Randal Halfmann, PhD

Randal Halfmann obtained his Ph.D. in Biology at MIT, then started his own lab at UT Southwestern Medical Center as an NIH Early Independence Awardee. While there, he discovered that self-propagating protein aggregates known as prions function to enforce cell fate commitment in organisms ranging from budding yeast to humans. In 2015 he joined the Stowers Institute, where his lab investigates both the mechanisms and biological consequences of protein supersaturation and self-assembly. His work is elucidating how protein self-assembly controls the granularity of protein activity in biological space and time, in phenomena ranging from signal transduction to cellular memories to aging. Recent breakthroughs from the Halfmann lab include the development of technology to detect and characterize protein self-assembly in living cells (2018), elucidation of the molecular etiology of Huntington’s Disease proteopathy (2021), and discovery that our innate immune system is powered by protein supersaturation (2022).

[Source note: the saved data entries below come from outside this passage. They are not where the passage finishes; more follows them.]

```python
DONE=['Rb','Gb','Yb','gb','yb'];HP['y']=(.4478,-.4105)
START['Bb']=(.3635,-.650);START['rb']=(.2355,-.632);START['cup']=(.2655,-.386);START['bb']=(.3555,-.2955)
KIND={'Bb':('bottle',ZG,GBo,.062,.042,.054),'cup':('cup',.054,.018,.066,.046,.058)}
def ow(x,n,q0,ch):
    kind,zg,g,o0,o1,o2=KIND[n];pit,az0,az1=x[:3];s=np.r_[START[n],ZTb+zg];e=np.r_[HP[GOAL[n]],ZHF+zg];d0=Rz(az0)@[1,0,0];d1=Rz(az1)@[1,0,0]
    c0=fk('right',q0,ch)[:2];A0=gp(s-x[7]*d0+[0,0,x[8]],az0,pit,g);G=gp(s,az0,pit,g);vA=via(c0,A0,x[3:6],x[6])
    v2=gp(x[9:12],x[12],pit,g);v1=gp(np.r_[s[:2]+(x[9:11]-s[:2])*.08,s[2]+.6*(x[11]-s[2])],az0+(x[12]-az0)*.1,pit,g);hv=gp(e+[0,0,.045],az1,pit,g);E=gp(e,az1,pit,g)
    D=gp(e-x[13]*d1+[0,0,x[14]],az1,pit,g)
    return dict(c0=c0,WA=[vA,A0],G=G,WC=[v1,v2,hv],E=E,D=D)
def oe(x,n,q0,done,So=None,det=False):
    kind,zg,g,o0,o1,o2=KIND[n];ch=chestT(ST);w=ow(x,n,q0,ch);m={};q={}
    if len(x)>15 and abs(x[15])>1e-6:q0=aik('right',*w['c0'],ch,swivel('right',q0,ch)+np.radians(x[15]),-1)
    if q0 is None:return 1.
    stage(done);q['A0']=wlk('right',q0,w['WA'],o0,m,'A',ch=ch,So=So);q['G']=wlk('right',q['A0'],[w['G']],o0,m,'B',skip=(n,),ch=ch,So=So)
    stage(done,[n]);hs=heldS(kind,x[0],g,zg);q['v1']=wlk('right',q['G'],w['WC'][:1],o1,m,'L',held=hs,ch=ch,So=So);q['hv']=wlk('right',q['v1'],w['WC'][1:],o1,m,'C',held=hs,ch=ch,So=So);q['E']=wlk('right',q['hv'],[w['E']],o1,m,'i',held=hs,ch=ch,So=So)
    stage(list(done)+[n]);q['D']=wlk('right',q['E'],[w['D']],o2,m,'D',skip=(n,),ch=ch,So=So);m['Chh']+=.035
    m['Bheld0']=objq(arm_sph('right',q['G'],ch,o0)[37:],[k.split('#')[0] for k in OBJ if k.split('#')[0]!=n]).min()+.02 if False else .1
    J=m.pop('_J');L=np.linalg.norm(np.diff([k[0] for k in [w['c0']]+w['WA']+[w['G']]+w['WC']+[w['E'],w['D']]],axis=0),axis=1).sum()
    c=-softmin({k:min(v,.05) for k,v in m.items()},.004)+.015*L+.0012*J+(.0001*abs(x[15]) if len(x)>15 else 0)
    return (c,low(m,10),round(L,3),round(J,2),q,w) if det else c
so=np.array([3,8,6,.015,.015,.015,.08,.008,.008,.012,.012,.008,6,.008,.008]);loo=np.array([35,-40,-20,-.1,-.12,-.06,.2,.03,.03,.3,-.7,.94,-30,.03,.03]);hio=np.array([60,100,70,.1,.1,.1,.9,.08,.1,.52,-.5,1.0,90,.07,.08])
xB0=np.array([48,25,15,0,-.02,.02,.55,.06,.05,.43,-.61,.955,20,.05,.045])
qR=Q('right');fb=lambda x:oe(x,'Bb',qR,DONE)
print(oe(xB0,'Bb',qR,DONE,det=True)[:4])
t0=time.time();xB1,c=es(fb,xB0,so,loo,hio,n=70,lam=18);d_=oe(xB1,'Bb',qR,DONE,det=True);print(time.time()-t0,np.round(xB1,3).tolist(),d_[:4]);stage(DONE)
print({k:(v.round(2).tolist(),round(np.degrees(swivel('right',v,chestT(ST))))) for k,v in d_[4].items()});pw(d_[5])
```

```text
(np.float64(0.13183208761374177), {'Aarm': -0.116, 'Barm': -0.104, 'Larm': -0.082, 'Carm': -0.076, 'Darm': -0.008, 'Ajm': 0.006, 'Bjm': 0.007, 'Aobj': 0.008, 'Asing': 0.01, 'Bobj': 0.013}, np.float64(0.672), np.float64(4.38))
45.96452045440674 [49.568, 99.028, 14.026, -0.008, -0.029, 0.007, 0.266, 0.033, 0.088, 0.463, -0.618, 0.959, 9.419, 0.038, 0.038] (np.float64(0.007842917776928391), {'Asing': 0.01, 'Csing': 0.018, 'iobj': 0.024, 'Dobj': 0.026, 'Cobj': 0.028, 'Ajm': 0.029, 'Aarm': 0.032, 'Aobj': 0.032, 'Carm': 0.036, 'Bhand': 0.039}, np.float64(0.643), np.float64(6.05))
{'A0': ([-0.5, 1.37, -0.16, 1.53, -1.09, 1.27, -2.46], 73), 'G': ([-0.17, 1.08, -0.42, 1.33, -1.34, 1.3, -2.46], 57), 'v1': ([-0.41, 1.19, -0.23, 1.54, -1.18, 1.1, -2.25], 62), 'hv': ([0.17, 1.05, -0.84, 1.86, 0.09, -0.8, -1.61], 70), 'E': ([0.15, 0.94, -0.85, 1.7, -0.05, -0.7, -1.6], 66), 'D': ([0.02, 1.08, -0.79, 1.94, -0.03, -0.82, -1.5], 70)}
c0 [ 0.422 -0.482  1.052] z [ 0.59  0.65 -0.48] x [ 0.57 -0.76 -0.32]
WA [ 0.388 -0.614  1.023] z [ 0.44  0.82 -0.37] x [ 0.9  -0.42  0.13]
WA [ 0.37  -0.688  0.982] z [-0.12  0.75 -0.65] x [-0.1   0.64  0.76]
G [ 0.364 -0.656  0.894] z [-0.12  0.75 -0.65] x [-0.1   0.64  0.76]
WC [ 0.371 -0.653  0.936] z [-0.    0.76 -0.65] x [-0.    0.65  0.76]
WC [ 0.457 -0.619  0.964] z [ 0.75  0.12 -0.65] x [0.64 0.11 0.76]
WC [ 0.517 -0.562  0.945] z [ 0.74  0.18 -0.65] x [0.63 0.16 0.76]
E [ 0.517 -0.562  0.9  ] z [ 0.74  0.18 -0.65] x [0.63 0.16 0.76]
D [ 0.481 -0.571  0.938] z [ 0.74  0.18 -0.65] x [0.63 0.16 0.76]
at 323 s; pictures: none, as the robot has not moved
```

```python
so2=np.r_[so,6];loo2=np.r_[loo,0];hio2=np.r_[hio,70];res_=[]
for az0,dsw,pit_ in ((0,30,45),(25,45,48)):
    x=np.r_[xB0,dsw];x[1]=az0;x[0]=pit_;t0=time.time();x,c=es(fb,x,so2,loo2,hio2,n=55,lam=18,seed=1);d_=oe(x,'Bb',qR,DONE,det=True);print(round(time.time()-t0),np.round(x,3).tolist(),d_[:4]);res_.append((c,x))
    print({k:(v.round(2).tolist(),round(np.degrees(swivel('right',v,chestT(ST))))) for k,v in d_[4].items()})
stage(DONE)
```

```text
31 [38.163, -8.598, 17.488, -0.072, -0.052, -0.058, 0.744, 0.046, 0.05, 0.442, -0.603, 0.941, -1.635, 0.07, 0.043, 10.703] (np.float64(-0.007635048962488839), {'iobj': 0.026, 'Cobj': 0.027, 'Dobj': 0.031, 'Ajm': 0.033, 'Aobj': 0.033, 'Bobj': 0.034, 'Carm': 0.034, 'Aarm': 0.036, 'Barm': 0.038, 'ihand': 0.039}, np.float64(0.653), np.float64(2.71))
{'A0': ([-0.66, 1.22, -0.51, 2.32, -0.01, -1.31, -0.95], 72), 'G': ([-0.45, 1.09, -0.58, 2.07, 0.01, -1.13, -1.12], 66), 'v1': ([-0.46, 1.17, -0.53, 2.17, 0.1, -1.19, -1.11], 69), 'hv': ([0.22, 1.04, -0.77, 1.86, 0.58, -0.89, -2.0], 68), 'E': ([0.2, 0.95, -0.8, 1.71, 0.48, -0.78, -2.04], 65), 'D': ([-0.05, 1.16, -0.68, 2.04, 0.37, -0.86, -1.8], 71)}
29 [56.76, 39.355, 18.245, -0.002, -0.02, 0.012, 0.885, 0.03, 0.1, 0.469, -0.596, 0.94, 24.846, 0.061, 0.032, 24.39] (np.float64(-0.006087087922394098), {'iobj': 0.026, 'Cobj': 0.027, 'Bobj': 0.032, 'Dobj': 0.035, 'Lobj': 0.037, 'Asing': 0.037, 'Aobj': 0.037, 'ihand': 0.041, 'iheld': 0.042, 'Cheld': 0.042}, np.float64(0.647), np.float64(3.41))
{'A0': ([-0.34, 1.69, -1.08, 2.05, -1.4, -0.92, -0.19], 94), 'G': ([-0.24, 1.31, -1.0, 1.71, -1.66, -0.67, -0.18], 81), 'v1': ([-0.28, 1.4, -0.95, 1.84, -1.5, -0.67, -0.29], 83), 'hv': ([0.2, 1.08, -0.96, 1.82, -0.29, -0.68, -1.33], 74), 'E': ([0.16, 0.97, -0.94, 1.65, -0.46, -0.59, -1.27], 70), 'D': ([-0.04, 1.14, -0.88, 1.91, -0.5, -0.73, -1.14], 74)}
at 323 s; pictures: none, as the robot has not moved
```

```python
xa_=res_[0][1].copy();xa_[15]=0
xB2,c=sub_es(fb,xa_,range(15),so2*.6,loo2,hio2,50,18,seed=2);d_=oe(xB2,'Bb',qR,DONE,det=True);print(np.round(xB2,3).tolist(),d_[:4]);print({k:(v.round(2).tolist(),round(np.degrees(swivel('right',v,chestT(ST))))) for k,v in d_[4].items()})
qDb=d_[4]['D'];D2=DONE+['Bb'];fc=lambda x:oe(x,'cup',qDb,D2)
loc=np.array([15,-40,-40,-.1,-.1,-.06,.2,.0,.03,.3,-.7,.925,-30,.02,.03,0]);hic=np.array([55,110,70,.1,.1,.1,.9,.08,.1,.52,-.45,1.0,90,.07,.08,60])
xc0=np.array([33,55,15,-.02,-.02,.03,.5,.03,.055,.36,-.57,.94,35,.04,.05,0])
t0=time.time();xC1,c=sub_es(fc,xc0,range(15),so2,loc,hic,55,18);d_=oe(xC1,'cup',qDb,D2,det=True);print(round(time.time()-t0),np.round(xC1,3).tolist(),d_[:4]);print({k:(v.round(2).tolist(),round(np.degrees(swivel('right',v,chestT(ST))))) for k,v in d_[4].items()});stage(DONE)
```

An overarching goal of modern biology is to understand how biomolecules compartmentalize cellular processes at mesoscopic spatiotemporal scales -- that is, greater than the sizes and fluctuations of individual proteins, but smaller than the sizes and lifespans of cells. These emergent properties of biomolecules somehow orchestrate gene regulation and signaling. The relatively recent appreciation that proteins can order themselves via liquid-liquid phase separation in vivo marked a turning point in our understanding of how cells work. An intrinsic feature of phase separation is nucleation, the energetically unfavorable event that dictates the probability of the new phase occurring de novo at any point in space and time. Whereas the implications of phase separation in organizing protein activities in intracellular space are now being feverishly uncovered in research labs around the world, the fact that the nucleation barriers inherent to phase separation can also control protein activity temporally over cellular and organismal time scales is only beginning to assimilate into biological discourse. The Halfmann Lab is making those discoveries. We seek to uncover fundamental relationships between nucleation barriers and directional cellular changes that abound in biology. These collectively underlie physiological and pathological phenomena ranging from cell differentiation and development on the one hand, to neurodegeneration and aging on the other. The central tenet of our research holds that nucleation barriers render living proteomes perpetually high energy, or supersaturated, with respect to ordered protein assemblies such as amyloids, and this provides a driving force for inevitable and irreversible declines in cellular phenotypic potential.